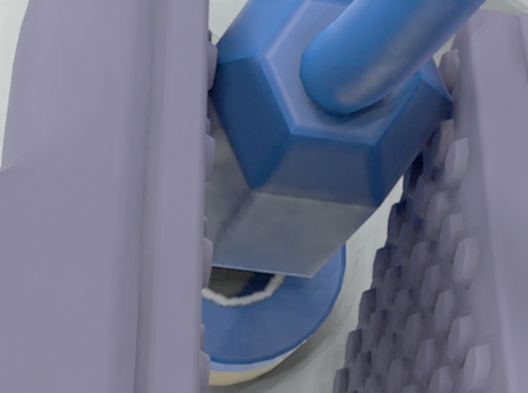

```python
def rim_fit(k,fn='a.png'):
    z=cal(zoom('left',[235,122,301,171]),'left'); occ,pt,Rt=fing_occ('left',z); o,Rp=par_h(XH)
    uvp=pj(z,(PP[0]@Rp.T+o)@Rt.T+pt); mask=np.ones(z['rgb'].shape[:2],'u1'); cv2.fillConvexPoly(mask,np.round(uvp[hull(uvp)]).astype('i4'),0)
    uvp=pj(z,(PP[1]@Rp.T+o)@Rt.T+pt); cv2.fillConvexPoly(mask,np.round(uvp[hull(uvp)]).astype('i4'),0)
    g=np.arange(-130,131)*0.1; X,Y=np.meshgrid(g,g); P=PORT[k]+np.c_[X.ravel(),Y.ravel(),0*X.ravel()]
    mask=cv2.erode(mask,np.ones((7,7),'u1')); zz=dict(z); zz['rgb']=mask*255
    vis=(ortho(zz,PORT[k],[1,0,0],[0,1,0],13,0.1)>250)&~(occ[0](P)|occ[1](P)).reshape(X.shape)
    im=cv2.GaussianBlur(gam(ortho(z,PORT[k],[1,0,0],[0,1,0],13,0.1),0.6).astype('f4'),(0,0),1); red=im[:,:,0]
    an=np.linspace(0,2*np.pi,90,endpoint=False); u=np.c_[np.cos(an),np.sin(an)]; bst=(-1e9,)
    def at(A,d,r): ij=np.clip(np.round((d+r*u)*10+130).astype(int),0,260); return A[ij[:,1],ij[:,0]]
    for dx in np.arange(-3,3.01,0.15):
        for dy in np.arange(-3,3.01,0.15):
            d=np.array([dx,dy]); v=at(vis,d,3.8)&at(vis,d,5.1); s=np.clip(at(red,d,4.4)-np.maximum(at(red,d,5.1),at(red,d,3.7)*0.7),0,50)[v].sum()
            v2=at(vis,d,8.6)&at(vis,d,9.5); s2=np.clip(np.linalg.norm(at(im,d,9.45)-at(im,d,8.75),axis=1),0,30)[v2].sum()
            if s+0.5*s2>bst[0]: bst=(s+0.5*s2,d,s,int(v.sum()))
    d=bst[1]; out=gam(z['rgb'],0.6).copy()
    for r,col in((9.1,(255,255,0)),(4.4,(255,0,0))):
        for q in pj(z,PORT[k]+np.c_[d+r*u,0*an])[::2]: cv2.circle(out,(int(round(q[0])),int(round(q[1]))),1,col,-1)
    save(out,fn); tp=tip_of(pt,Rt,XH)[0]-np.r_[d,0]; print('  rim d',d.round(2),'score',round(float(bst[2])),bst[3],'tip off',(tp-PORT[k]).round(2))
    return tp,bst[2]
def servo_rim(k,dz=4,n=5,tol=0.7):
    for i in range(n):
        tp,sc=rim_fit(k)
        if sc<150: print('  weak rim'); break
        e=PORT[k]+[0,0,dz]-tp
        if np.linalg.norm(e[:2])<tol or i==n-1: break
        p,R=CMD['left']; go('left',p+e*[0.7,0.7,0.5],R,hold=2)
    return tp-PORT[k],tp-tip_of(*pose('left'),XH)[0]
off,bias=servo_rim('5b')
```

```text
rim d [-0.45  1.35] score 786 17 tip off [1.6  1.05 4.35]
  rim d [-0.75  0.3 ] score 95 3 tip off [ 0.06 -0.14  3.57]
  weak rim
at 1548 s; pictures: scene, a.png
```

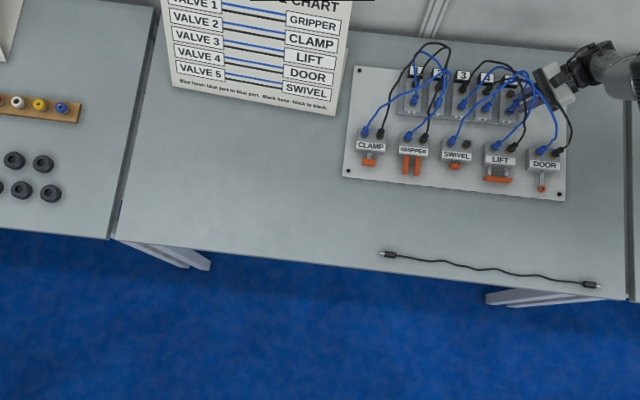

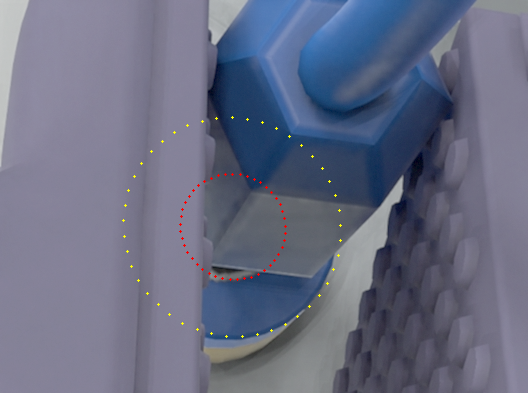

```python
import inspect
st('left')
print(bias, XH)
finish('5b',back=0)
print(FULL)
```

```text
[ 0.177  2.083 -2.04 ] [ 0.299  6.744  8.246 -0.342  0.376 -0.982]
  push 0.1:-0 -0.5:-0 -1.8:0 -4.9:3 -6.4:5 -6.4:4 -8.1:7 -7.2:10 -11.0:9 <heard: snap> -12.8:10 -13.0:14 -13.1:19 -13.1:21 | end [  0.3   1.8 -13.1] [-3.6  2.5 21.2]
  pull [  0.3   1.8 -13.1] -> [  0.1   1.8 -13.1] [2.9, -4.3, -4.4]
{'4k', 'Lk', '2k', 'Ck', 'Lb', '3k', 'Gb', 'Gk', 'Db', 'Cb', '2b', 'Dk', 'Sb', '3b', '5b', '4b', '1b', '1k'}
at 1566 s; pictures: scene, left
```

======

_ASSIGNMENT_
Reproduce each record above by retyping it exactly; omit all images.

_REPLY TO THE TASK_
```python
def rim_fit(k,fn='a.png'):
    z=cal(zoom('left',[235,122,301,171]),'left'); occ,pt,Rt=fing_occ('left',z); o,Rp=par_h(XH)
    uvp=pj(z,(PP[0]@Rp.T+o)@Rt.T+pt); mask=np.ones(z['rgb'].shape[:2],'u1'); cv2.fillConvexPoly(mask,np.round(uvp[hull(uvp)]).astype('i4'),0)
    uvp=pj(z,(PP[1]@Rp.T+o)@Rt.T+pt); cv2.fillConvexPoly(mask,np.round(uvp[hull(uvp)]).astype('i4'),0)
    g=np.arange(-130,131)*0.1; X,Y=np.meshgrid(g,g); P=PORT[k]+np.c_[X.ravel(),Y.ravel(),0*X.ravel()]
    mask=cv2.erode(mask,np.ones((7,7),'u1')); zz=dict(z); zz['rgb']=mask*255
    vis=(ortho(zz,PORT[k],[1,0,0],[0,1,0],13,0.1)>250)&~(occ[0](P)|occ[1](P)).reshape(X.shape)
    im=cv2.GaussianBlur(gam(ortho(z,PORT[k],[1,0,0],[0,1,0],13,0.1),0.6).astype('f4'),(0,0),1); red=im[:,:,0]
    an=np.linspace(0,2*np.pi,90,endpoint=False); u=np.c_[np.cos(an),np.sin(an)]; bst=(-1e9,)
    def at(A,d,r): ij=np.clip(np.round((d+r*u)*10+130).astype(int),0,260); return A[ij[:,1],ij[:,0]]
    for dx in np.arange(-3,3.01,0.15):
        for dy in np.arange(-3,3.01,0.15):
            d=np.array([dx,dy]); v=at(vis,d,3.8)&at(vis,d,5.1); s=np.clip(at(red,d,4.4)-np.maximum(at(red,d,5.1),at(red,d,3.7)*0.7),0,50)[v].sum()
            v2=at(vis,d,8.6)&at(vis,d,9.5); s2=np.clip(np.linalg.norm(at(im,d,9.45)-at(im,d,8.75),axis=1),0,30)[v2].sum()
            if s+0.5*s2>bst[0]: bst=(s+0.5*s2,d,s,int(v.sum()))
    d=bst[1]; out=gam(z['rgb'],0.6).copy()
    for r,col in((9.1,(255,255,0)),(4.4,(255,0,0))):
        for q in pj(z,PORT[k]+np.c_[d+r*u,0*an])[::2]: cv2.circle(out,(int(round(q[0])),int(round(q[1]))),1,col,-1)
    save(out,fn); tp=tip_of(pt,Rt,XH)[0]-np.r_[d,0]; print('  rim d',d.round(2),'score',round(float(bst[2])),bst[3],'tip off',(tp-PORT[k]).round(2))
    return tp,bst[2]
def servo_rim(k,dz=4,n=5,tol=0.7):
    for i in range(n):
        tp,sc=rim_fit(k)
        if sc<150: print('  weak rim'); break
        e=PORT[k]+[0,0,dz]-tp
        if np.linalg.norm(e[:2])<tol or i==n-1: break
        p,R=CMD['left']; go('left',p+e*[0.7,0.7,0.5],R,hold=2)
    return tp-PORT[k],tp-tip_of(*pose('left'),XH)[0]
off,bias=servo_rim('5b')
```

```text
rim d [-0.45  1.35] score 786 17 tip off [1.6  1.05 4.35]
  rim d [-0.75  0.3 ] score 95 3 tip off [ 0.06 -0.14  3.57]
  weak rim
at 1548 s; pictures: scene, a.png
```



```python
import inspect
st('left')
print(bias, XH)
finish('5b',back=0)
print(FULL)
```

```text
[ 0.177  2.083 -2.04 ] [ 0.299  6.744  8.246 -0.342  0.376 -0.982]
  push 0.1:-0 -0.5:-0 -1.8:0 -4.9:3 -6.4:5 -6.4:4 -8.1:7 -7.2:10 -11.0:9 <heard: snap> -12.8:10 -13.0:14 -13.1:19 -13.1:21 | end [  0.3   1.8 -13.1] [-3.6  2.5 21.2]
  pull [  0.3   1.8 -13.1] -> [  0.1   1.8 -13.1] [2.9, -4.3, -4.4]
{'4k', 'Lk', '2k', 'Ck', 'Lb', '3k', 'Gb', 'Gk', 'Db', 'Cb', '2b', 'Dk', 'Sb', '3b', '5b', '4b', '1b', '1k'}
at 1566 s; pictures: scene, left
```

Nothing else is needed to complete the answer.